Enhanced Conformational Sampling with an Adaptive Coarse-Grained Elastic Network Model Using Short-Time All-Atom Molecular Dynamics

Compared to all-atom molecular dynamics (AA-MD) simulations, coarse-grained (CG) MD simulations can significantly reduce calculation costs. However, existing CG-MD methods are unsuitable for sampling structures that depart significantly from the initial structure without any biased force. In this study, we developed a new adaptive CG elastic network model (ENM), in which the dynamic cross-correlation coefficient based on short-time AA-MD of at most ns order is considered. By applying Bayesian optimization to search for a suitable parameter among the vast parameter space of adaptive CG-ENM, we succeeded in reducing the searching cost to approximately 10% of those for random sampling and exhaustive sampling. To evaluate the performance of adaptive CG-ENM, we applied the new methodology to adenylate kinase (ADK) and glutamine binding protein (GBP) in the apo state. The results showed that the structural ensembles explored by adaptive CG-ENM could be considerably more diverse than those by conventional ENMs with enhanced sampling such as temperature replica exchange MD and long-time AA-MD of 1 μs.

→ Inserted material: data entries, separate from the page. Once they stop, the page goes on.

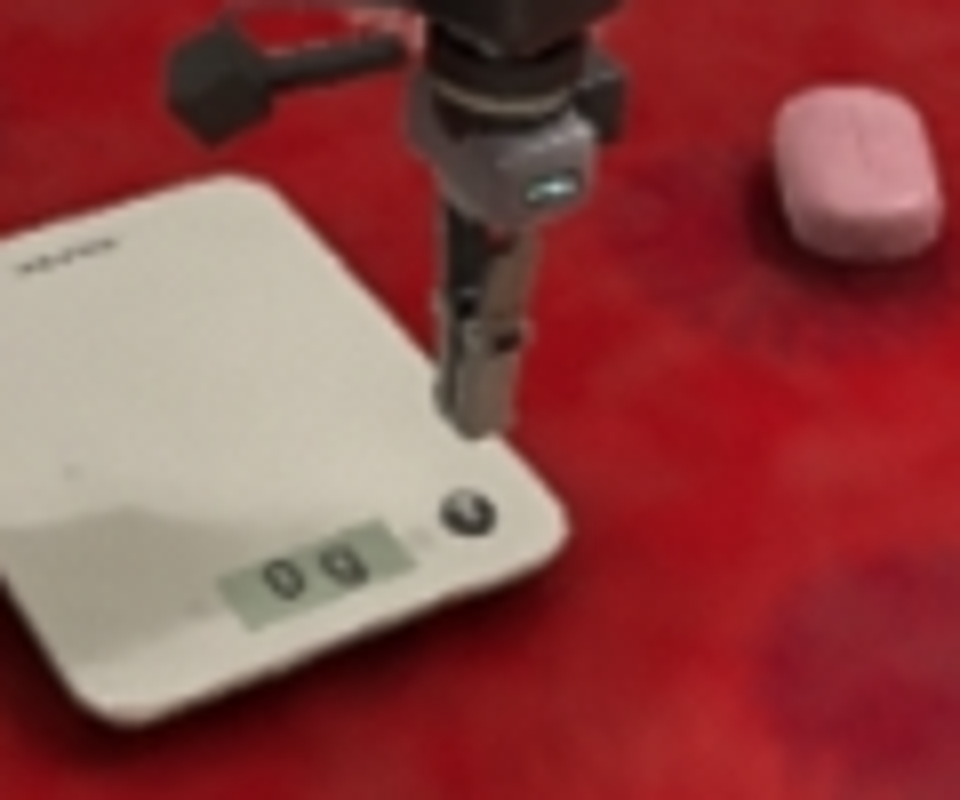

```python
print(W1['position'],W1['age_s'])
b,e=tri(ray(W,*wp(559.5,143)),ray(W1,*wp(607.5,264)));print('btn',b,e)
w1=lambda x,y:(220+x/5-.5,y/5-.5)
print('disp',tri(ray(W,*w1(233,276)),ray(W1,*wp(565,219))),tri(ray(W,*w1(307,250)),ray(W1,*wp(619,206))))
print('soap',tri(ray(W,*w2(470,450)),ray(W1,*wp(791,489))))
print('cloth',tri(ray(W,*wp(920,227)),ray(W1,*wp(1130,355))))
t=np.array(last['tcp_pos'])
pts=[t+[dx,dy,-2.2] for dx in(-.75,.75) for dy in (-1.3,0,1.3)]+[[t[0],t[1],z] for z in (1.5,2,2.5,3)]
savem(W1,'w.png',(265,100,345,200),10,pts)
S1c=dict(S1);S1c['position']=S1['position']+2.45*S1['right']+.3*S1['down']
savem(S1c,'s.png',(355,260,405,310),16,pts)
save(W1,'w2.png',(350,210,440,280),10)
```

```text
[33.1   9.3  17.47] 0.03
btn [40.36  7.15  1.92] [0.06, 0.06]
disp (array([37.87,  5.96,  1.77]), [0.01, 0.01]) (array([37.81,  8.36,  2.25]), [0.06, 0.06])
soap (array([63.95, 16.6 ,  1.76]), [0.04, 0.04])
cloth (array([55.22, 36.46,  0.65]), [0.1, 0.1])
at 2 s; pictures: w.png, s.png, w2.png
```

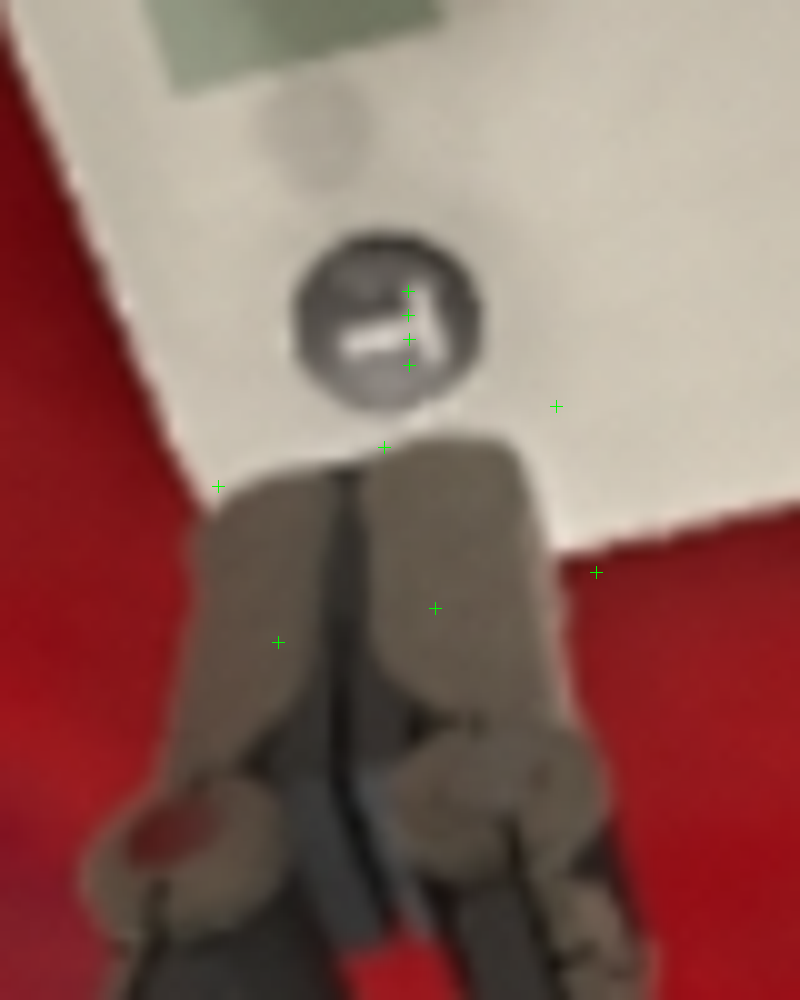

In particular, some of the structures sampled by adaptive ENM are relatively close to the holo-type structures of ADK and GBP. Furthermore, as a challenging task, to demonstrate the advantages of the CG model with lower calculation cost, we applied our new methodology to a larger biomolecule, integrin (αV) in the inactive state. Then, we sampled various structural ensembles, including extended structures that are apparently different from inactive ones.